NOTE 14 – RISKS (CONTINUED)

 

B. Interest risk
   
  Cash flow interest rate risk
   
  The Company is exposed to cash flow interest rate risk through the changes in interest rates related mainly to the Company’s variable-rates short-term and long-term bank loans and bank balances.
   
  The Company currently does not have any interest rate hedging policy in relation to fair value interest rate risk and cash flow interest rate risk.

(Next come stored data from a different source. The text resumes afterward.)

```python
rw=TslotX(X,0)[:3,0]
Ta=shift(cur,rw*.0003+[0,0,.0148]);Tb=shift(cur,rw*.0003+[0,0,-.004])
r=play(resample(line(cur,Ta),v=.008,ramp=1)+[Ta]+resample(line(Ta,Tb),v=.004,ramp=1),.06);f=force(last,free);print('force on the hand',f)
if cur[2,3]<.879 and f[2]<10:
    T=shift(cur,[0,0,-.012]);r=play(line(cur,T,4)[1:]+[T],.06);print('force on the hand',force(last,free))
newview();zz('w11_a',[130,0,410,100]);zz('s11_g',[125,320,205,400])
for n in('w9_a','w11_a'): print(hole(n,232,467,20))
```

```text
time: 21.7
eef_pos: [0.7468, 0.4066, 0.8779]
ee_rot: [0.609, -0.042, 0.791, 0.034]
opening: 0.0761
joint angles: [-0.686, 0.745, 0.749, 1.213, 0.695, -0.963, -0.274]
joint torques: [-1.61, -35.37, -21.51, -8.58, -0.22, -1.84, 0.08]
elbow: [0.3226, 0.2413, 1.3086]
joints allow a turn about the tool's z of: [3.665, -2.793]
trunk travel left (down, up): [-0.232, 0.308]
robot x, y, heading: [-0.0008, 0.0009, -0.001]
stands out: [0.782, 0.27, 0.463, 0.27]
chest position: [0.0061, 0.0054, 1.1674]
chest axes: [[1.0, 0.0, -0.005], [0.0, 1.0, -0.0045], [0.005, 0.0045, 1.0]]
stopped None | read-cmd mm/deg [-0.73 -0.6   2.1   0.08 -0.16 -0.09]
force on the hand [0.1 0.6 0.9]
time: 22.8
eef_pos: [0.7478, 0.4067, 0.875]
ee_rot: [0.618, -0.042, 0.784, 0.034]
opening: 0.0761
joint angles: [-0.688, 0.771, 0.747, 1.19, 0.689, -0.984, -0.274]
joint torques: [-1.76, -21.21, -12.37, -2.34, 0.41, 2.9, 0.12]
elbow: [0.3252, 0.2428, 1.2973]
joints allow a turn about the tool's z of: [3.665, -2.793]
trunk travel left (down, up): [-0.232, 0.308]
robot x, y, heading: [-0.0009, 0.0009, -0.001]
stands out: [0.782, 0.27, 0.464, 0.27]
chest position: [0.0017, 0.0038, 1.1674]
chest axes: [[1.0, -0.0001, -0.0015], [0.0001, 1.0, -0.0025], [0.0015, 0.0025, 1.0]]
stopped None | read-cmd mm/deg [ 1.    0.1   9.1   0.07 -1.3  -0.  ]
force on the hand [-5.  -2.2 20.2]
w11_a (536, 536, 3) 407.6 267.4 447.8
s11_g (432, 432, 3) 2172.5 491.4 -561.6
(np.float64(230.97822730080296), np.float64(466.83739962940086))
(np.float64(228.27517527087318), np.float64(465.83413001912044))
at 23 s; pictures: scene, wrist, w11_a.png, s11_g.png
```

The directors monitor the Company’s exposures on an ongoing basis and will consider hedging the interest rate should the need arises
   
  Sensitivity analysis
   
  The sensitivity analysis below has been determined assuming that a change in interest rates had occurred at the end of the reporting period and had been applied to the exposure to interest rates for financial instruments in existence at that date. 1% increase or decrease is used when reporting interest rate risk internally to key management personnel and represents management’s assessment of the reasonably possible change in interest rates.
   
  If interest rates had been 1% higher or lower and all other variables were held constant, the Company’s post tax loss for the year ended December 31, 2022 and 2021 would have increased or decreased by approximately $13,069 and $1,954, respectively.

 

  Foreign currency risk
   
  Foreign currency risk is the risk that the holding of foreign currency assets will affect the Company’s financial position as a result of a change in foreign currency exchange rates.
   
 

The Company’s monetary assets and liabilities are mainly denominated in HK$, the Company did not have foreign currency denominated monetary liabilities at the end of reporting period. the Company currently does not have a foreign currency hedging policy to eliminate the currency exposures. However, the directors monitor the related foreign currency exposure closely and will consider hedging significant foreign currency exposures should the need arise.

 

In the opinion of the directors of the Company, the currency risk of $ is considered insignificant as HK$ is pegged to $ and therefore no sensitivity analysis is presented.

 

 

NOTE 14 – RISKS (CONTINUED)

 

C. Economic and political risks

 

  The Company’s operations are mainly conducted in HK SAR. Accordingly, the Company’s business, financial condition, and results of operations may be influenced by changes in the political, economic, and legal environments in HK SAR.
   
  The Company’s operations in HK SAR are subject to special considerations and significant risks not typically associated with companies in North America and Western Europe. These include risks associated with, among others, the political, economic and legal environment and foreign currency exchange. The Company’s results may be adversely affected by changes in the political and social conditions in HK SAR, and by changes in governmental policies with respect to laws and regulations, anti-inflationary measures, currency conversion, remittances abroad, and rates and methods of taxation, among other things.

 

D. Environmental risks
   
 

The Company has procured environmental licenses required by the HK SAR government. Historically there was no penalties charged over the environmental issue during any engagement of construction works. In addition, the Company also obtained a certification of complies with the requirements of ISO 14001: 2015 Environmental Management System Standard to maintain and proved the quality service with less environmental risk.

 

In the opinion of the directors of the Company, there is no environmental risk for the Company.

 

E. Inflation Risk
   
  Management monitors changes in price levels. Historically inflation has not materially impacted the Company’s audited consolidated financial statements; however, significant increases in the price of raw materials and labor that cannot be passed to the Company’s customers could adversely impact WLHK’s results of operations.